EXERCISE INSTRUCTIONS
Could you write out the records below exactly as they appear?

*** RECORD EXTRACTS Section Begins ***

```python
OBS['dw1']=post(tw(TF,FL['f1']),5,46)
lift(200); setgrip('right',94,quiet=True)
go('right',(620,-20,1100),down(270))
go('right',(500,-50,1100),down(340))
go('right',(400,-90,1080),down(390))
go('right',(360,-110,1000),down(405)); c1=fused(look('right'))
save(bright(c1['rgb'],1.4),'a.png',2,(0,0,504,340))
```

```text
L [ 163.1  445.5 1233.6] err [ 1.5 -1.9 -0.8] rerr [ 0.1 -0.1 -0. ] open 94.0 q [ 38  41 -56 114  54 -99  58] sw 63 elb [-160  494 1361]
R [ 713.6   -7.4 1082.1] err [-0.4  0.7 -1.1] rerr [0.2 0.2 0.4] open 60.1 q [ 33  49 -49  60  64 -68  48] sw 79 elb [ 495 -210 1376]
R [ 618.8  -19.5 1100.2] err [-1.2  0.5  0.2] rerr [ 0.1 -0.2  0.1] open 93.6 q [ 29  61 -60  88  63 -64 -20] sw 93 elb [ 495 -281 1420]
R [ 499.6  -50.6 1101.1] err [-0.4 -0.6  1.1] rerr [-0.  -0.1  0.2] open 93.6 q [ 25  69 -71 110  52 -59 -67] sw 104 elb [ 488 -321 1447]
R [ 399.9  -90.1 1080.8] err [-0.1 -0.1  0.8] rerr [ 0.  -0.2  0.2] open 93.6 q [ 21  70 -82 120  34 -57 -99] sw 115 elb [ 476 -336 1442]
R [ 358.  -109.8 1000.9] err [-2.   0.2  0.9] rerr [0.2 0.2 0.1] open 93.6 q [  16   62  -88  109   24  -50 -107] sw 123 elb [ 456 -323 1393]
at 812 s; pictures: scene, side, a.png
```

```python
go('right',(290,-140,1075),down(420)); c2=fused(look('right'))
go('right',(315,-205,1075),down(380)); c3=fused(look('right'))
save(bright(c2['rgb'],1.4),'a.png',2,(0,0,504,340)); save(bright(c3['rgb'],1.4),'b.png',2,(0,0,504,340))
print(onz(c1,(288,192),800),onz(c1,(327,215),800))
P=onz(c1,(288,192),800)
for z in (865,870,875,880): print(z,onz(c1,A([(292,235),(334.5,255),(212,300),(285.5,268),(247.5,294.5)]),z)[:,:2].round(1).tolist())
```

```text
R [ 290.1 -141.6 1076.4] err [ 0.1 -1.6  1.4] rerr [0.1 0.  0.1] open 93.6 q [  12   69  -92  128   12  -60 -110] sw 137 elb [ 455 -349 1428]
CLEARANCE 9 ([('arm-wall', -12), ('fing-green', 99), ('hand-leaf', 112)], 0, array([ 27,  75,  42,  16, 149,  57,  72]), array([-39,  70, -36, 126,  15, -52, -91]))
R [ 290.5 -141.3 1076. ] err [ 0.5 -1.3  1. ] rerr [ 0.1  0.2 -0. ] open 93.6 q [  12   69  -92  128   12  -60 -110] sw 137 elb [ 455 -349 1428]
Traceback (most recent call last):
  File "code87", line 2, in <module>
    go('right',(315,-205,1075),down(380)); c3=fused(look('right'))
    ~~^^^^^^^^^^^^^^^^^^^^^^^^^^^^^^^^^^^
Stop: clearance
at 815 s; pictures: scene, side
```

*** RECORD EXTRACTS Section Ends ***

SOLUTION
```python
OBS['dw1']=post(tw(TF,FL['f1']),5,46)
lift(200); setgrip('right',94,quiet=True)
go('right',(620,-20,1100),down(270))
go('right',(500,-50,1100),down(340))
go('right',(400,-90,1080),down(390))
go('right',(360,-110,1000),down(405)); c1=fused(look('right'))
save(bright(c1['rgb'],1.4),'a.png',2,(0,0,504,340))
```

```text
L [ 163.1  445.5 1233.6] err [ 1.5 -1.9 -0.8] rerr [ 0.1 -0.1 -0. ] open 94.0 q [ 38  41 -56 114  54 -99  58] sw 63 elb [-160  494 1361]
R [ 713.6   -7.4 1082.1] err [-0.4  0.7 -1.1] rerr [0.2 0.2 0.4] open 60.1 q [ 33  49 -49  60  64 -68  48] sw 79 elb [ 495 -210 1376]
R [ 618.8  -19.5 1100.2] err [-1.2  0.5  0.2] rerr [ 0.1 -0.2  0.1] open 93.6 q [ 29  61 -60  88  63 -64 -20] sw 93 elb [ 495 -281 1420]
R [ 499.6  -50.6 1101.1] err [-0.4 -0.6  1.1] rerr [-0.  -0.1  0.2] open 93.6 q [ 25  69 -71 110  52 -59 -67] sw 104 elb [ 488 -321 1447]
R [ 399.9  -90.1 1080.8] err [-0.1 -0.1  0.8] rerr [ 0.  -0.2  0.2] open 93.6 q [ 21  70 -82 120  34 -57 -99] sw 115 elb [ 476 -336 1442]
R [ 358.  -109.8 1000.9] err [-2.   0.2  0.9] rerr [0.2 0.2 0.1] open 93.6 q [  16   62  -88  109   24  -50 -107] sw 123 elb [ 456 -323 1393]
at 812 s; pictures: scene, side, a.png
```

```python
go('right',(290,-140,1075),down(420)); c2=fused(look('right'))
go('right',(315,-205,1075),down(380)); c3=fused(look('right'))
save(bright(c2['rgb'],1.4),'a.png',2,(0,0,504,340)); save(bright(c3['rgb'],1.4),'b.png',2,(0,0,504,340))
print(onz(c1,(288,192),800),onz(c1,(327,215),800))
P=onz(c1,(288,192),800)
for z in (865,870,875,880): print(z,onz(c1,A([(292,235),(334.5,255),(212,300),(285.5,268),(247.5,294.5)]),z)[:,:2].round(1).tolist())
```

```text
R [ 290.1 -141.6 1076.4] err [ 0.1 -1.6  1.4] rerr [0.1 0.  0.1] open 93.6 q [  12   69  -92  128   12  -60 -110] sw 137 elb [ 455 -349 1428]
CLEARANCE 9 ([('arm-wall', -12), ('fing-green', 99), ('hand-leaf', 112)], 0, array([ 27,  75,  42,  16, 149,  57,  72]), array([-39,  70, -36, 126,  15, -52, -91]))
R [ 290.5 -141.3 1076. ] err [ 0.5 -1.3  1. ] rerr [ 0.1  0.2 -0. ] open 93.6 q [  12   69  -92  128   12  -60 -110] sw 137 elb [ 455 -349 1428]
Traceback (most recent call last):
  File "code87", line 2, in <module>
    go('right',(315,-205,1075),down(380)); c3=fused(look('right'))
    ~~^^^^^^^^^^^^^^^^^^^^^^^^^^^^^^^^^^^
Stop: clearance
at 815 s; pictures: scene, side
```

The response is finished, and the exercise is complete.